The Holocene, with a stable temperature of 14°C plus or minus 0.5°C, serves as a reference point for a desired planetary state. A healthy biosphere maintained this stability, with oceans and intact nature absorbing 50% of emissions. However, there are signs of cracks in this system, with the Amazon rainforest and temperate forests shifting from carbon sinks to sources.
Tipping Elements and Global Commons
The speaker emphasizes that 1.5°C is a physical limit due to climate tipping elements. Sixteen climate tipping element systems have been identified, distributed across the planet, and considered the new Global Commons. These systems have negative feedbacks that cool and dampen climate change pressures.
At 1.5°C, four of these systems are likely to cross their tipping points: the Greenland ice sheet, the West Antarctic ice sheet, tropical coral reef systems, and abrupt thawing of permafrost. The two ice sheets alone hold 10 meters of potential sea level rise. The IPCC's risk assessment for large-scale singular events has decreased from 3°C in AR5 to between 1.5°C and 2°C in AR6, indicating increased sensitivity to climate forcing.
Security Implications and Cascading Effects
Research from Mexico and Exeter University highlights the security implications of climate change. Regions with average temperatures exceeding 29°C face health threats and potential social instability. By 2070, large parts of Brazil, West Africa, the Horn of Africa, the Middle East, and India could experience these conditions, affecting 3.5 billion people.
Tipping element systems are interconnected through cascades. For example, melting of the Greenland ice sheet slows down the North Atlantic overturning, pushing the monsoon further south and causing dieback in the Amazon rainforest. Slowing the overturning also traps warm water in the Southern Ocean, accelerating the melting of the West Antarctic ice sheet.
The Planetary Boundaries Framework
The planetary boundaries framework defines a safe operating space for humanity based on biophysical processes regulating the planet. It identifies nine boundaries, four of which were transgressed in the 2015 assessment: climate, biodiversity, land system change, and overloading of nitrogen and phosphorus. The stratospheric ozone layer is a success story, moving back into the safe space due to the Montreal Protocol, which banned chlorofluorocarbons.
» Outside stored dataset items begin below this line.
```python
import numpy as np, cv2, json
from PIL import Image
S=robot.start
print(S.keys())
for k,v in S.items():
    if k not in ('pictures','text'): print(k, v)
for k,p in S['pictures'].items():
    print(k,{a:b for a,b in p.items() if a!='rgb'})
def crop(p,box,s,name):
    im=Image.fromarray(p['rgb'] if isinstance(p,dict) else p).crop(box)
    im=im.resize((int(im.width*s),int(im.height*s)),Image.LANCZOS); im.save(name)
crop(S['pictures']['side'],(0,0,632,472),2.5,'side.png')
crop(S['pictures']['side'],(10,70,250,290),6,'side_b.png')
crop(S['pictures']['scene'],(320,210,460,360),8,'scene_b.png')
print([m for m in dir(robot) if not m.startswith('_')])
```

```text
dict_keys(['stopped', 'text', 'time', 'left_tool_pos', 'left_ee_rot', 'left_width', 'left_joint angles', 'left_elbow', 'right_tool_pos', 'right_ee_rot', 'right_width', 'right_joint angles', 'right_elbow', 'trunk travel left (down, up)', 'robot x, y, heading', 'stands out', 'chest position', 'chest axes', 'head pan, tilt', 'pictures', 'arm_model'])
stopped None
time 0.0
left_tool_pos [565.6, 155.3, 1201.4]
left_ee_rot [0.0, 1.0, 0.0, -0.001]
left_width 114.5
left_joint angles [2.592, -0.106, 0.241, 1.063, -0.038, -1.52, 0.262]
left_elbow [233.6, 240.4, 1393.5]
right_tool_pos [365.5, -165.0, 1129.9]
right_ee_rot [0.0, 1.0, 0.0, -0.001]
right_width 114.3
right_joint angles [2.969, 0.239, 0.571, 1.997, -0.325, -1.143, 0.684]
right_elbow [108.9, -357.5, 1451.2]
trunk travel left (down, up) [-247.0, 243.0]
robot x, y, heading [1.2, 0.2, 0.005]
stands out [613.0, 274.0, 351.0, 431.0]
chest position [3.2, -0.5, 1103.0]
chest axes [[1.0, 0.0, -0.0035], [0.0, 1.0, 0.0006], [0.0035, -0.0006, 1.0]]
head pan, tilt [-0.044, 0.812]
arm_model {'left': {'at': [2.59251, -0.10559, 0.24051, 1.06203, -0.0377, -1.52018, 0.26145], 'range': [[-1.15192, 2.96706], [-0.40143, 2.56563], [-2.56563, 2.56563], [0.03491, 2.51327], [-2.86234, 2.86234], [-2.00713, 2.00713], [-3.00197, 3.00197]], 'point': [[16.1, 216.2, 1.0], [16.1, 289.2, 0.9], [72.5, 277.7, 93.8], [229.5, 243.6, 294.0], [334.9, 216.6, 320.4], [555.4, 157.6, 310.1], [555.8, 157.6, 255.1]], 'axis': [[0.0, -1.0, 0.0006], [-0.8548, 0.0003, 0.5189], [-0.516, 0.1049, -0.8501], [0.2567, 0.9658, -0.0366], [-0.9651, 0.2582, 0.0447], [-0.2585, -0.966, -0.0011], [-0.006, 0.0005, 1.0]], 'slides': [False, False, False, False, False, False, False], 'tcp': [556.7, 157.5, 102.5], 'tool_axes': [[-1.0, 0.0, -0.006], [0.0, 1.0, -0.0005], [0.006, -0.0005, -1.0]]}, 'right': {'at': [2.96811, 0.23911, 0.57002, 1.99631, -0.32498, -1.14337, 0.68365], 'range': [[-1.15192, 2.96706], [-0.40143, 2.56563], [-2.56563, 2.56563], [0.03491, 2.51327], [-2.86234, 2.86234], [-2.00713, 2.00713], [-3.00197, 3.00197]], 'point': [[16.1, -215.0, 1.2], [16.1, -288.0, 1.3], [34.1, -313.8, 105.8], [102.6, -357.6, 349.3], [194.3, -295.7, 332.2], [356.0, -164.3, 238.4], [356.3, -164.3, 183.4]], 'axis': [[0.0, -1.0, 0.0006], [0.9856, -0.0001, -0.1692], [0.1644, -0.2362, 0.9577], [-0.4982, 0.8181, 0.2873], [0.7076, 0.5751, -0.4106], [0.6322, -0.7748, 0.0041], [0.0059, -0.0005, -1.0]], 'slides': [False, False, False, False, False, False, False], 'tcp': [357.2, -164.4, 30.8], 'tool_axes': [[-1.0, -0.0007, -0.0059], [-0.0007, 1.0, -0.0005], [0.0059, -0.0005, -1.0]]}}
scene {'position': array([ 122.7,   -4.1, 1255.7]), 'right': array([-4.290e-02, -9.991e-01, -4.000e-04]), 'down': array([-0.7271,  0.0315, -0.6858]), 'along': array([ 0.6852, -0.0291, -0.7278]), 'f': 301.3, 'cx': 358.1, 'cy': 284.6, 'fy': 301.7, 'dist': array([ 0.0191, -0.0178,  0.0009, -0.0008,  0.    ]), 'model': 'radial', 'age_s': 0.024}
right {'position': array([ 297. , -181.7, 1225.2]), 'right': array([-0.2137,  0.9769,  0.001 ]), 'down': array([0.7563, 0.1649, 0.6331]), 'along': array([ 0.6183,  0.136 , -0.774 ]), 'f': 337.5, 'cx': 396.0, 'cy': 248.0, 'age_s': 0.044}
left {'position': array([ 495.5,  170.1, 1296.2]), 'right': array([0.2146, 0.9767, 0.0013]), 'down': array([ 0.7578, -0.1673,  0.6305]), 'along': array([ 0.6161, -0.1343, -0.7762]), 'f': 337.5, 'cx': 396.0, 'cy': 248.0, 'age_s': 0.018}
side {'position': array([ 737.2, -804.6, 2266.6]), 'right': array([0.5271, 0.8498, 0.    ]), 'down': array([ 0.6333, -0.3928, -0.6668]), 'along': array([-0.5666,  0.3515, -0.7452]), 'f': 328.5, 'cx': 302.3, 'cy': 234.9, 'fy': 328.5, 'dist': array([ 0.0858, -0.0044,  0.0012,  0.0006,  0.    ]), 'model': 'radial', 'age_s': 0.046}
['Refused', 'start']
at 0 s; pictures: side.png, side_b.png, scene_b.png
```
The speaker argues that we have reached a Montreal Protocol moment for climate, with settled science, policy (Paris Agreement), and solutions (scalable technologies). The journey requires a global sustainability transition, not just decarbonization. This involves transforming the food system, scaling negative emission technologies, and investing in the resilience of intact nature and land.
The Carbon Law and Nature Positive Agenda
The Carbon Law calls for cutting emissions by half every decade, inspired by Moore's Law. There is a positive trend with 70 countries and regions having a price on carbon, and the EU adopting the ETS2 and CBAM. Renewable energy is doubling every 5.5 years, potentially reaching 50% of global electricity by 2030. The transition in the mobility sector, with end dates for combustion engines, is also promising.
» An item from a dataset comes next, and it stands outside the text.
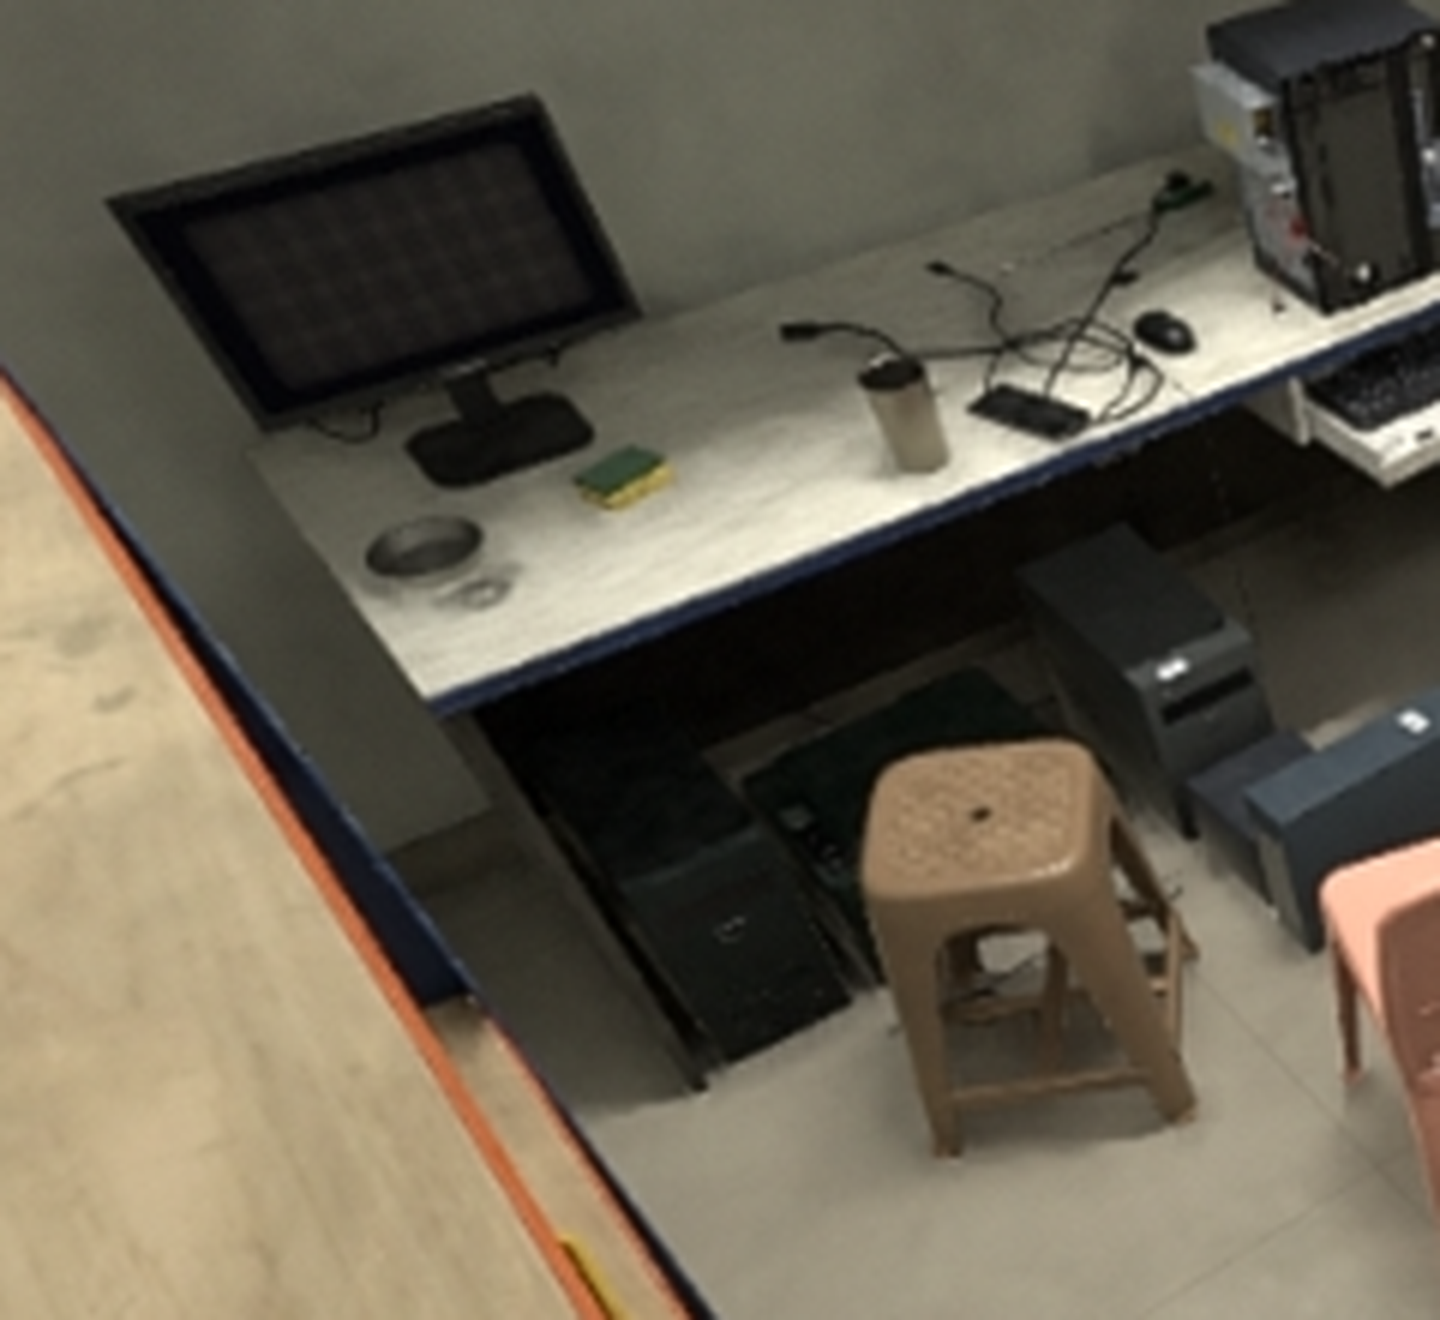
The Kunming-Montreal meeting established the nature positive agenda, equivalent to the 1.5°C target for nature. This requires stopping the loss of ecosystem functions from 2020 onwards, regenerating nature, and achieving a net positive point by 2030. The Earth Commission and Global Commons Alliance are translating this into science-based targets for businesses and cities.
Conclusion
While the Anthropocene presents a major challenge, it is currently a pressure, not a new state. There is still a window to keep the planet in a Holocene-like state. The question is whether we can act fast enough to maintain resilience. The journey requires equity, innovation, and transformation, with science playing a fundamental role. The speaker urges spreading the scientific story and understanding the urgency of the situation.